Лена уже встречалась с адвокатом Джонсонов. Адвокат был толковый, умный, напористый, агрессивный. В очень дорогом костюме, с очень широкой улыбкой в пятьдесят восемь ослепительно-белых зубов. Такая гламурная акула — поулыбается, походит кругами, а потом перекусит пополам.
Собственно, визит адвоката был эдаким «иду на вы». Со своей акульей улыбкой он сообщил, что Джонсоны настроены серьезно, они намерены во что бы то ни стало вернуть своего (подчеркиваю — своего) ребенка и не остановятся ни перед чем (в рамках действующего законодательства, разумеется).
Адвокат озвучил намерения Джонсонов, о которых Лена и без него знала из текста искового заявления. Они требовали лишить Людмилу родительских прав на основании того факта, что она намеревалась продать ребенка, чему имеются доказательства (договор с агентством, банковские квитанции о денежных переводах и так далее, и так далее).
Лена разложила на столе материалы дела, оправила пиджак, вытащила из сумочки пудреницу и припудрила нос. Едва она успела спрятать пудреницу обратно в карман сумки, как в дверь постучали. Явились Джонсоны со своим адвокатом. На часах было ровно одиннадцать тридцать. Через десять минут появилась Людмила.

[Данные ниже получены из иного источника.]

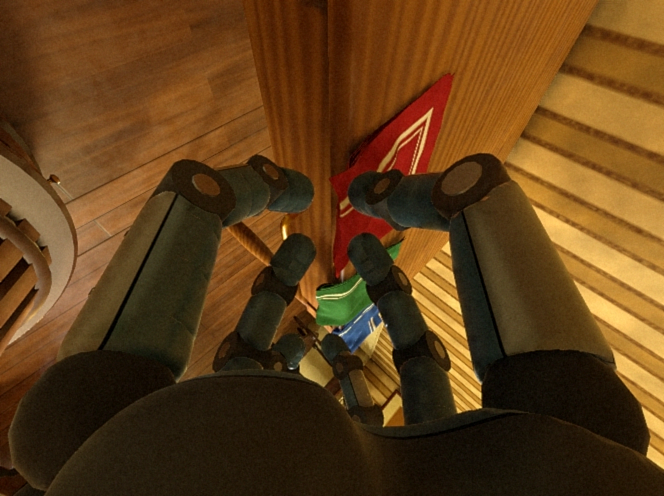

Поздоровавшись, Лена предложила посетителям присаживаться. Специально для этого визита Дима с утра ходил по соседям и клянчил стулья (в кабинете имелось только два шатких стульчика). Люди в суде работают не то чтобы жадные, но прижимистые и хозяйственные. Но Дима действительно очень хороший помощник, потому что в итоге таки раздобыл два разнокалиберных стула. Самому ему пришлось примоститься на подоконнике.
Людмила сидела молча, шмыгала распухшим красным носом.
Джонсоны еще раз изложили суть дела. Точнее, изложил мистер Джонсон. Его жена сидела молча, сцепив на коленях руки. Ногти на правой были обкусаны до мяса.